Под самым потолком ребята увидели маленького старичка, сидевшего на верхней ступеньке легкой лестницы. Старик был пухленький, круглолицый и такой румяный, словно вот-вот из бани. Он захлопнул раскрытую папку, уверенным движением поставил ее в ряд точно таких же папок, стоявших на стеллаже, и привычно провел ладонью по корешкам, выравнивая их.

— Милости прошу, — дружелюбно повторил архивариус и по-стариковски неторопливо, но очень легко спустился с лесенки. — Чем могу служить?

— Да вот, Леонид Константинович… — начал Никита, но старик перебил его:

— А, это вы, Гармаш? Опять насчет комсомольцев? Разве я вам не все показал?

— Нет, что вы, Леонид Константинович, спасибо! Материала хватило на целое собрание. А сегодня я не по своему делу. Вот, — и, подтолкнув заробевших ребят к архивариусу, Никита назвал их имена.

Леонид Константинович церемонно поклонился, пожал ребятам руки своей маленькой пухлой рукой.

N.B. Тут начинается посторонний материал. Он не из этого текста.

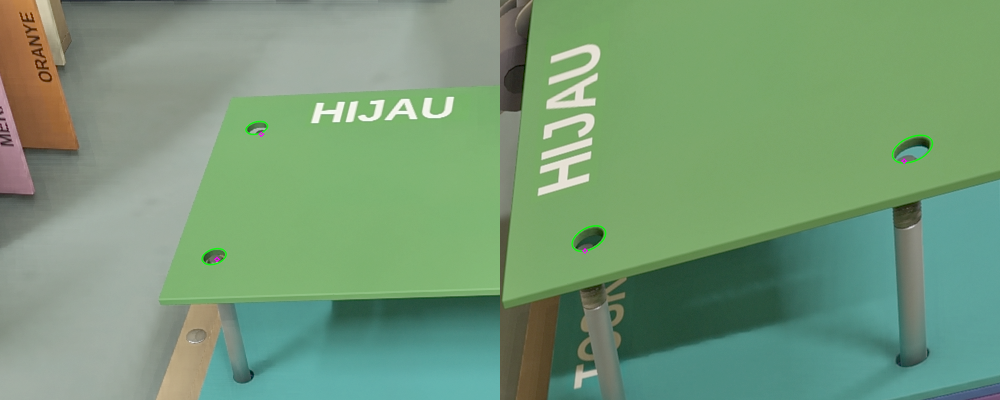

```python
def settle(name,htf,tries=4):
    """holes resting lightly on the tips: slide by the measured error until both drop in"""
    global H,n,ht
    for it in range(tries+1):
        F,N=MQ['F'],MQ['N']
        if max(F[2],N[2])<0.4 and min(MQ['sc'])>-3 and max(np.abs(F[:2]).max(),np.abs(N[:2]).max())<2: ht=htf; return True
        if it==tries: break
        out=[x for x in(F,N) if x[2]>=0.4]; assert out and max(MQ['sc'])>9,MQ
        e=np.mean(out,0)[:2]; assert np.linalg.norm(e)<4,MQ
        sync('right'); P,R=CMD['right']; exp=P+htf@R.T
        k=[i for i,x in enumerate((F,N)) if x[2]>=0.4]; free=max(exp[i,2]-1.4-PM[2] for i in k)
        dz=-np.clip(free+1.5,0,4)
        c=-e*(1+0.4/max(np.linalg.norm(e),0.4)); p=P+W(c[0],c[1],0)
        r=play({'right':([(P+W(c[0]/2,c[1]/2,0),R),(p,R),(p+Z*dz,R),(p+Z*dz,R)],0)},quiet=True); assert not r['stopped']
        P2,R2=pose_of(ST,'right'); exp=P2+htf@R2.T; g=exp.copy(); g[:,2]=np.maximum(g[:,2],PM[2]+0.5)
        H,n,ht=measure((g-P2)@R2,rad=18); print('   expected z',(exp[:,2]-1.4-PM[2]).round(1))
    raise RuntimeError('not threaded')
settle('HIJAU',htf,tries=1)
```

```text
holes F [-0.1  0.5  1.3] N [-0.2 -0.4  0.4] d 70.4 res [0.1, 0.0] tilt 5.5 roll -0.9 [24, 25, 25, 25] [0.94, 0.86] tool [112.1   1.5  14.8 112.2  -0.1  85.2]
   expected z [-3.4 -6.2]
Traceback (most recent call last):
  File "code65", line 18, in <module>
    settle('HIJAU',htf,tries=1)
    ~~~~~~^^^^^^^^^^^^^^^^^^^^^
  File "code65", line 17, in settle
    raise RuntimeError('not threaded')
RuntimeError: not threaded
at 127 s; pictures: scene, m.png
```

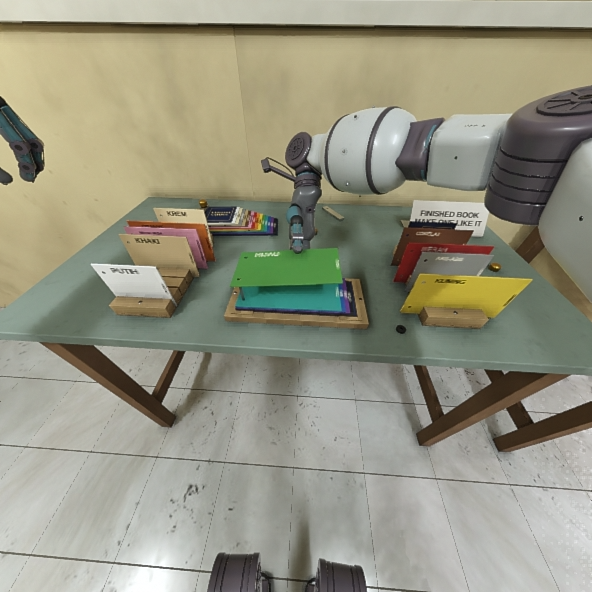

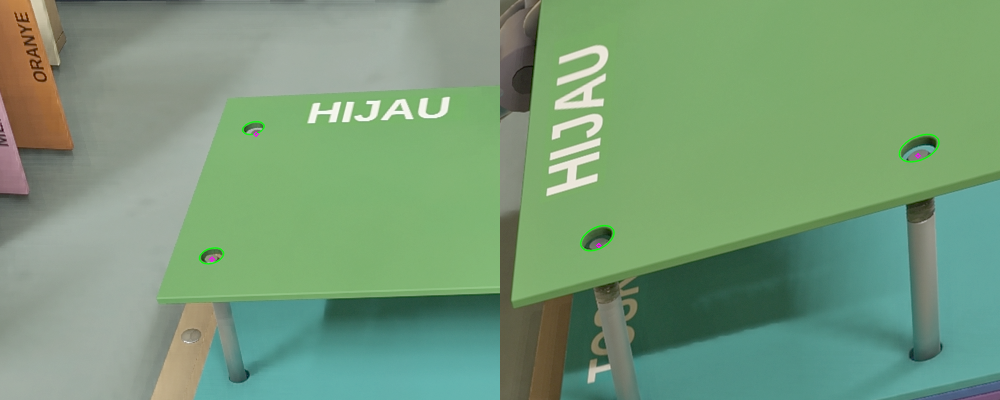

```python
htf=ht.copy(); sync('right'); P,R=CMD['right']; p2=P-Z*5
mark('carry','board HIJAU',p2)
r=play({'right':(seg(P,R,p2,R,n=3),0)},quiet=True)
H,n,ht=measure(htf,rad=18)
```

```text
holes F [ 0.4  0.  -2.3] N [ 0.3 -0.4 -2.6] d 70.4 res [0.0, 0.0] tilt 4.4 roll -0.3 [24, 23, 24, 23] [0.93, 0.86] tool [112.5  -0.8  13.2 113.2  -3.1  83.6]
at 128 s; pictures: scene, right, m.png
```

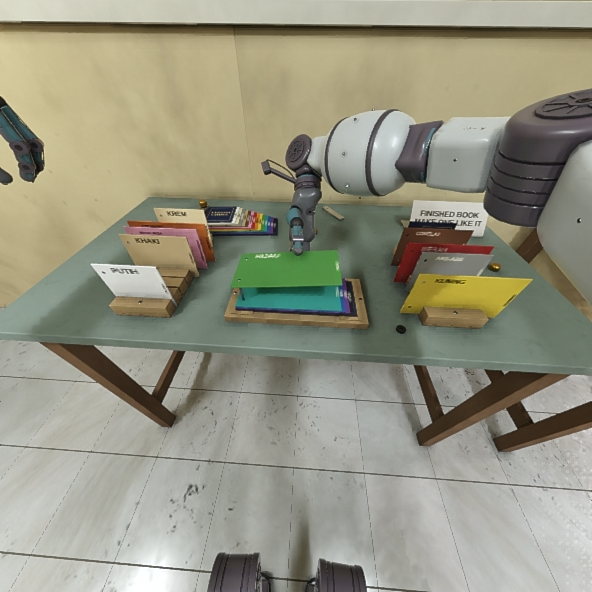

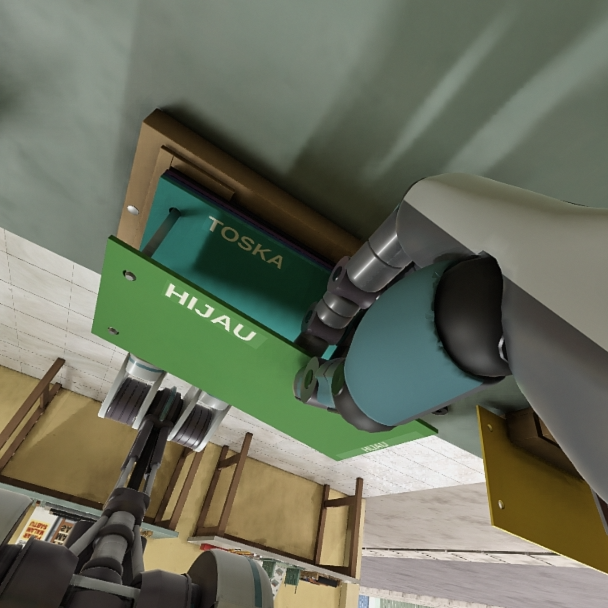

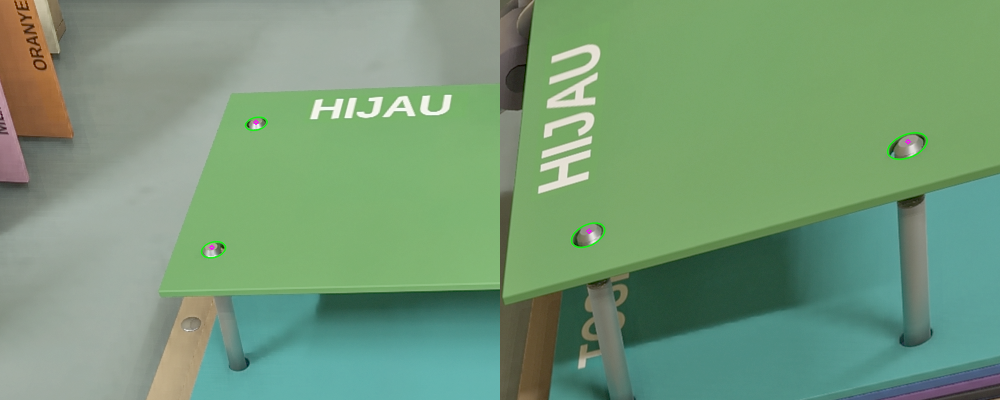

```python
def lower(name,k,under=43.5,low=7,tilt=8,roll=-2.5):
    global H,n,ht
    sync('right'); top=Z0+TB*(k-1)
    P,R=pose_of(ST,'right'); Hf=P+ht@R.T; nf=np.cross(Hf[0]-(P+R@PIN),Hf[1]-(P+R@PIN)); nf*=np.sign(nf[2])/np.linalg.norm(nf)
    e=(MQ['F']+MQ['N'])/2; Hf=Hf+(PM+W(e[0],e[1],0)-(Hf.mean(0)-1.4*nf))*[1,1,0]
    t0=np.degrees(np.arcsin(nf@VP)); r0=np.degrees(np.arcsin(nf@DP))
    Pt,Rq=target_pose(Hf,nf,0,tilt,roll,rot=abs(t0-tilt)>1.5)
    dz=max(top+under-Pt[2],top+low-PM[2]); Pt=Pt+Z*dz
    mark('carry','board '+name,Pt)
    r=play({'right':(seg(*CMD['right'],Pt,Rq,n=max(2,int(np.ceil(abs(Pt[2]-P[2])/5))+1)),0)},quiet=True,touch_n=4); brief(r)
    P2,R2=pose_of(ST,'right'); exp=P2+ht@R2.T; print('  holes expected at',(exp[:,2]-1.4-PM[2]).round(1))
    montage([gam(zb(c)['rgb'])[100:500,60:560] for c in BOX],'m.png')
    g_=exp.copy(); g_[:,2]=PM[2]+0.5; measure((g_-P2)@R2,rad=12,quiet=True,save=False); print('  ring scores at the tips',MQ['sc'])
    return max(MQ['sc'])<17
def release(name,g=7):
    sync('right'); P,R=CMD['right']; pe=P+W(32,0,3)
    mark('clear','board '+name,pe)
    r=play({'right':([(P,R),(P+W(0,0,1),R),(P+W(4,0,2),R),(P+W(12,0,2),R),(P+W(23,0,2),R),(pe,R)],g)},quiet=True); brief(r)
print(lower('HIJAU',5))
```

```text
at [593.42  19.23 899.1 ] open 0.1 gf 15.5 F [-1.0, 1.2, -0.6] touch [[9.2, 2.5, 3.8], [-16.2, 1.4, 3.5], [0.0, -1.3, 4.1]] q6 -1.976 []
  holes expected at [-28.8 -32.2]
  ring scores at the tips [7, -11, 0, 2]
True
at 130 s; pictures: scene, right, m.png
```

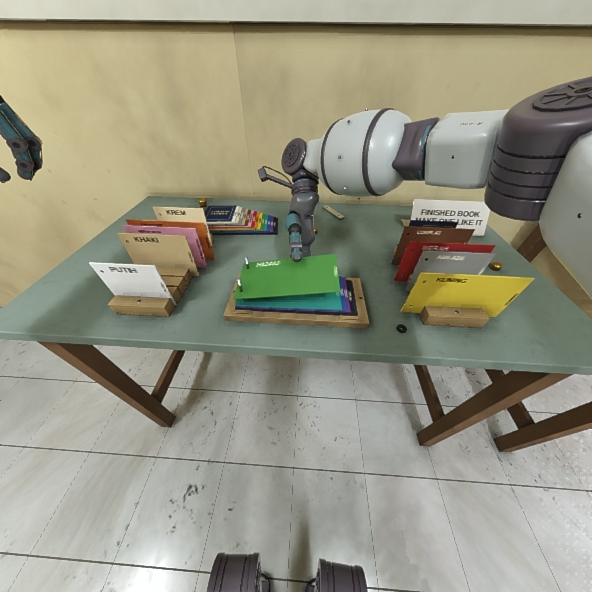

— Очень, очень рад, если могу быть полезным. Не часто ко мне молодые гости заглядывают, а жаль. Ведь архив — это живое дело, — это — картина жизни! — Он с гордостью обвел взглядом свои владения. — Здесь живая история, весь институт, учителя и ученики, судьбы тысяч людей за полтора века. Впрочем, вам этого еще не понять, мои юные друзья.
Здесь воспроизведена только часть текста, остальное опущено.